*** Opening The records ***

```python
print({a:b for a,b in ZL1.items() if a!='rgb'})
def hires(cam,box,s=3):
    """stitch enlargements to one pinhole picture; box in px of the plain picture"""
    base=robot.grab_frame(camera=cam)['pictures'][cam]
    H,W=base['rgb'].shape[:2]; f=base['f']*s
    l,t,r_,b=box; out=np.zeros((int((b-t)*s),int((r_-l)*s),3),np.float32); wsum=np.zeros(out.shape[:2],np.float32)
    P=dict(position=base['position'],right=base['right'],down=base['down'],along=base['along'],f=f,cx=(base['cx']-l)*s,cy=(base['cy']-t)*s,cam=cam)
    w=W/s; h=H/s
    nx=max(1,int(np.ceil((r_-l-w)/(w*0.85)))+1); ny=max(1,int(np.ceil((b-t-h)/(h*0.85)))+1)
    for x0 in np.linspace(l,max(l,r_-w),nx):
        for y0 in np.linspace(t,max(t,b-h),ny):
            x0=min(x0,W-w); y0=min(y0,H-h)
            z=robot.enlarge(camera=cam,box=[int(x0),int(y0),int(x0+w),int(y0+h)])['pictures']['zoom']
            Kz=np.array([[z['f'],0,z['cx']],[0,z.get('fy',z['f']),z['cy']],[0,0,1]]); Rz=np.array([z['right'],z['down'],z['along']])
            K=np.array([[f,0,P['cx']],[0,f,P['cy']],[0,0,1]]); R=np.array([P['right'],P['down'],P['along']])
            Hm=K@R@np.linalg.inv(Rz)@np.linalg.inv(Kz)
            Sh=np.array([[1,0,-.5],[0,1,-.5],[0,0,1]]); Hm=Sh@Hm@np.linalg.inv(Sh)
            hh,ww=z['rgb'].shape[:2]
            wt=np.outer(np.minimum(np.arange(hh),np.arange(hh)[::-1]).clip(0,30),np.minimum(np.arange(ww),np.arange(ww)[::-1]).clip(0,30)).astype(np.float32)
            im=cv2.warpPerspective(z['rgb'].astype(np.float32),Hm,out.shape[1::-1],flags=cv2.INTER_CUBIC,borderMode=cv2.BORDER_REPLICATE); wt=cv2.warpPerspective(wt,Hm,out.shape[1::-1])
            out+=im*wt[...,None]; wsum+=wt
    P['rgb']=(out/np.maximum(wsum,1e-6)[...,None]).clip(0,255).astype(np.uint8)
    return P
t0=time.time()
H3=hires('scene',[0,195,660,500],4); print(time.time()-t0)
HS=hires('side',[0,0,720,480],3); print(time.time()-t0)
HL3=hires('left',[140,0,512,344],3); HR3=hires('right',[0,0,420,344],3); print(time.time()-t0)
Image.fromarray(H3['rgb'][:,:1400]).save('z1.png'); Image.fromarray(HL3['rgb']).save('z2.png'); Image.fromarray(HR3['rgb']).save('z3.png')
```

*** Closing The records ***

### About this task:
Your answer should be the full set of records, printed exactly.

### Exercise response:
```python
print({a:b for a,b in ZL1.items() if a!='rgb'})
def hires(cam,box,s=3):
    """stitch enlargements to one pinhole picture; box in px of the plain picture"""
    base=robot.grab_frame(camera=cam)['pictures'][cam]
    H,W=base['rgb'].shape[:2]; f=base['f']*s
    l,t,r_,b=box; out=np.zeros((int((b-t)*s),int((r_-l)*s),3),np.float32); wsum=np.zeros(out.shape[:2],np.float32)
    P=dict(position=base['position'],right=base['right'],down=base['down'],along=base['along'],f=f,cx=(base['cx']-l)*s,cy=(base['cy']-t)*s,cam=cam)
    w=W/s; h=H/s
    nx=max(1,int(np.ceil((r_-l-w)/(w*0.85)))+1); ny=max(1,int(np.ceil((b-t-h)/(h*0.85)))+1)
    for x0 in np.linspace(l,max(l,r_-w),nx):
        for y0 in np.linspace(t,max(t,b-h),ny):
            x0=min(x0,W-w); y0=min(y0,H-h)
            z=robot.enlarge(camera=cam,box=[int(x0),int(y0),int(x0+w),int(y0+h)])['pictures']['zoom']
            Kz=np.array([[z['f'],0,z['cx']],[0,z.get('fy',z['f']),z['cy']],[0,0,1]]); Rz=np.array([z['right'],z['down'],z['along']])
            K=np.array([[f,0,P['cx']],[0,f,P['cy']],[0,0,1]]); R=np.array([P['right'],P['down'],P['along']])
            Hm=K@R@np.linalg.inv(Rz)@np.linalg.inv(Kz)
            Sh=np.array([[1,0,-.5],[0,1,-.5],[0,0,1]]); Hm=Sh@Hm@np.linalg.inv(Sh)
            hh,ww=z['rgb'].shape[:2]
            wt=np.outer(np.minimum(np.arange(hh),np.arange(hh)[::-1]).clip(0,30),np.minimum(np.arange(ww),np.arange(ww)[::-1]).clip(0,30)).astype(np.float32)
            im=cv2.warpPerspective(z['rgb'].astype(np.float32),Hm,out.shape[1::-1],flags=cv2.INTER_CUBIC,borderMode=cv2.BORDER_REPLICATE); wt=cv2.warpPerspective(wt,Hm,out.shape[1::-1])
            out+=im*wt[...,None]; wsum+=wt
    P['rgb']=(out/np.maximum(wsum,1e-6)[...,None]).clip(0,255).astype(np.uint8)
    return P
t0=time.time()
H3=hires('scene',[0,195,660,500],4); print(time.time()-t0)
HS=hires('side',[0,0,720,480],3); print(time.time()-t0)
HL3=hires('left',[140,0,512,344],3); HR3=hires('right',[0,0,420,344],3); print(time.time()-t0)
Image.fromarray(H3['rgb'][:,:1400]).save('z1.png'); Image.fromarray(HL3['rgb']).save('z2.png'); Image.fromarray(HR3['rgb']).save('z3.png')
```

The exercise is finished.